The FFA was “necessary” to protect BJ Parent's global reputation. The term “necessary” imposes only the minimal requirement that the expense be “appropriate and helpful” to the taxpayer's business. Tellier, 383 U.S. at 689; Commissioner v. Heininger, 320 U.S. 467, 471 (1943); see also Cepeda v. Commissioner, 66 T.C.M. 1032, 1037 (1993), aff'd on other issue without opinion, 56 F.3d 1384 (5th Cir. 1995) (medical clinic allowed a section 162 deduction for payments made to related corporation to cover its operating deficits; “It is 'necessary' if the expenditure was motivated by the intent that it would result in a business benefit.”). Indeed, the Supreme Court has held that courts should be “slow to override” a taxpayer's judgment that expenditures were appropriate and helpful to its business. Welch, 290 U.S. at 113.

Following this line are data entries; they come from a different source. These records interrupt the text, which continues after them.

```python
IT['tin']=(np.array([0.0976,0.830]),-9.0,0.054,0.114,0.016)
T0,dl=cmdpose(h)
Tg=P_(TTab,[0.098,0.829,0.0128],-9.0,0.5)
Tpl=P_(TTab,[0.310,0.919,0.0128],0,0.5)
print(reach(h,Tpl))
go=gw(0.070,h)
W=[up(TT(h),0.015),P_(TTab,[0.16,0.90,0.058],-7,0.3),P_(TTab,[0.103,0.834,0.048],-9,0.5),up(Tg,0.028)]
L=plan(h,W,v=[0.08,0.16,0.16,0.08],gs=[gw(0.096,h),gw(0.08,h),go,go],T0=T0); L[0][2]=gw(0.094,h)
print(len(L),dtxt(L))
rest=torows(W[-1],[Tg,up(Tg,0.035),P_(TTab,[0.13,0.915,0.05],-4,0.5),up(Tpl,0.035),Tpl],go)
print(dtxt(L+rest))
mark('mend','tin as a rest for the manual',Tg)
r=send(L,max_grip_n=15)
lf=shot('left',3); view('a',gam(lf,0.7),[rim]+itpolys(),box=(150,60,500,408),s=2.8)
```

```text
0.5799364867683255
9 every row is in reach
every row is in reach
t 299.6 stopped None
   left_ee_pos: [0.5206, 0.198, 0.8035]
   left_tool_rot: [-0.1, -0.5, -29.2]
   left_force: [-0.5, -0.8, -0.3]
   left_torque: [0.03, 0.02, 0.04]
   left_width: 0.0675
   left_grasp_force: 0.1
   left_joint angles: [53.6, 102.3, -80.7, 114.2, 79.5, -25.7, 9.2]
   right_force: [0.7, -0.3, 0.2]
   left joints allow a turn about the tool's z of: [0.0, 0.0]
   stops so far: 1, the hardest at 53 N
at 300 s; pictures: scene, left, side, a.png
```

The Contract provided BJ Parent a platform to demonstrate its recently developed pressure pumping equipment and technology in the Russian market, which could open new markets worldwide for its sophisticated pressure pumping equipment and services. ROA.1305-1306, 1313-1314. BJ Russia would not have been awarded the Contract absent the Performance Guarantee. ROA.1307-1309, 1378. Thus, the Performance Guarantee was “appropriate and helpful” to BJ Parent's business.

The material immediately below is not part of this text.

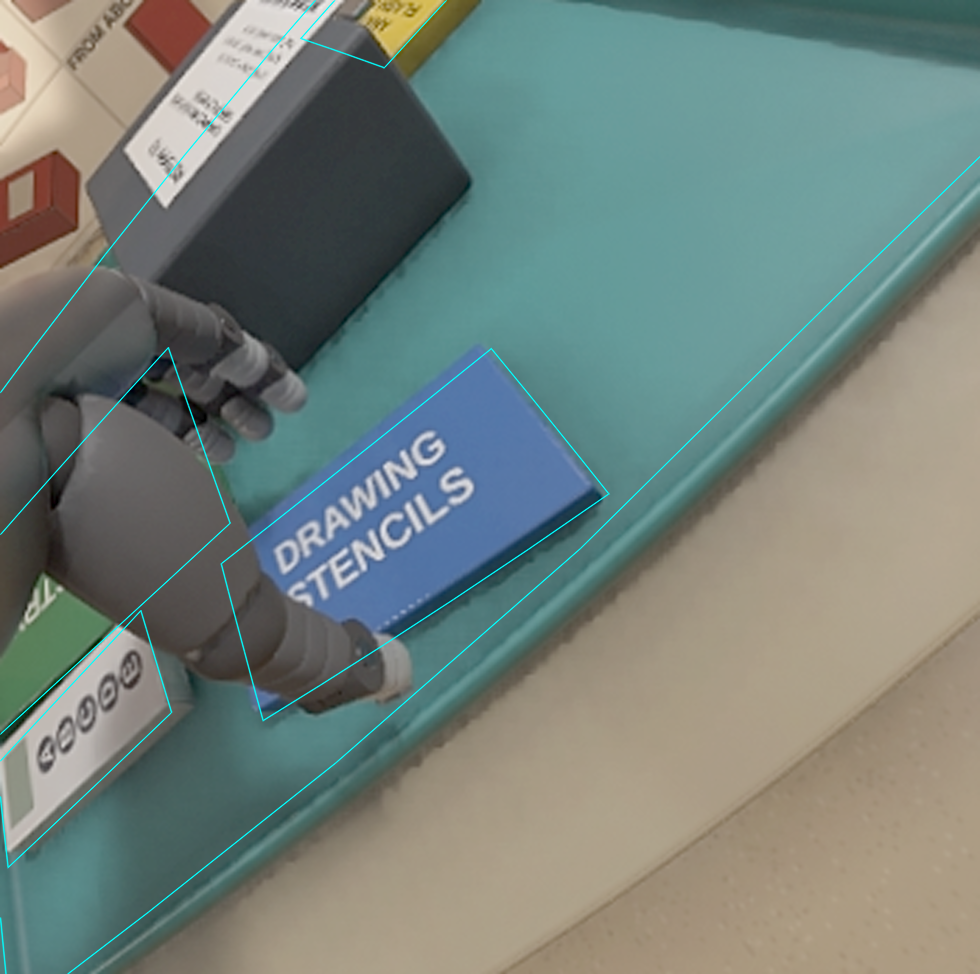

The FFA was also appropriate and helpful to BJ Parent's business, because it preserved BJ Parent's business reputation and financial position. ROA.1700. See Lutz, 282 F.2d at 618-21 (shareholder assumed debts of three corporations and provided funds to allow them to meet their debts for the purposes of protecting his personal business reputation and credit and his license); Scruggs-Vandervoort-Barney, Inc., 7 T.C. at 787 (finding voluntary payment to a failed bank was an ordinary and necessary business expense of parent to protect its business reputation rather than acquire a new business). BJ Parent could not wind down BJ Russia and exit the Russian market unless the legal obligations under the Contract were satisfied. ROA.1699. See Chicago Pneumatic Tool Co. v. Commissioner, 21 B.T.A. 569, 574, 575 (1930) (parent's subsidiaries were in financial difficulty and “headed for bankruptcy,” and parent expended the funds as a “business necessity” to maintain foreign outlets for its products; any benefits to the subsidiaries were “merely incidental”).

This is not a case where BJ Parent made some voluntary payment out of the goodness of its heart. See, e.g., Lutz, 282 F.2d at 618 (“Certainly Lutz was not paying out these large sums of money without legal obligation, or to satisfy neighborly amenities, or to heighten his reputation for generosity and opulence.”). Without the FFA, the Russian authorities would have liquidated BJ Russia, thereby triggering the Performance Guarantee, expropriating the BJ Group's equipment and technology, and forcing a default on the Contract with financial damages to BJ Parent estimated to exceed $160 million. ROA.1700, 1721-1722, 1735-1736, 1317-1319, 1336-1340, 1365, 1367-1369.

The Government's expert readily acknowledged that the FFA was necessary for BJ Russia to complete the Contract and protect BJ Parent's business, as the following events would have occurred if BJ Russia had been liquidated: (1) BJ Russia would not have been able to perform on the Contract; (2) the Russian government could have seized control of BJ Russia and/or its assets; (3) BJ Parent would have been liable for damages from these events in excess of $160 million (and suffered a loss of $200 million if the assets used by BJ Russia were seized by the Russian government); and (4) BJ Parent's business would have suffered reputational and economic damage. ROA.1753, 1756, 1757-1761, 1762, 1763-1764, 1768. The FFA, however, prevented these dire events from occurring. ROA.1756, 1757-1761, 1762, 1763-1764, 1765. There is no dispute that the FFA was “necessary.”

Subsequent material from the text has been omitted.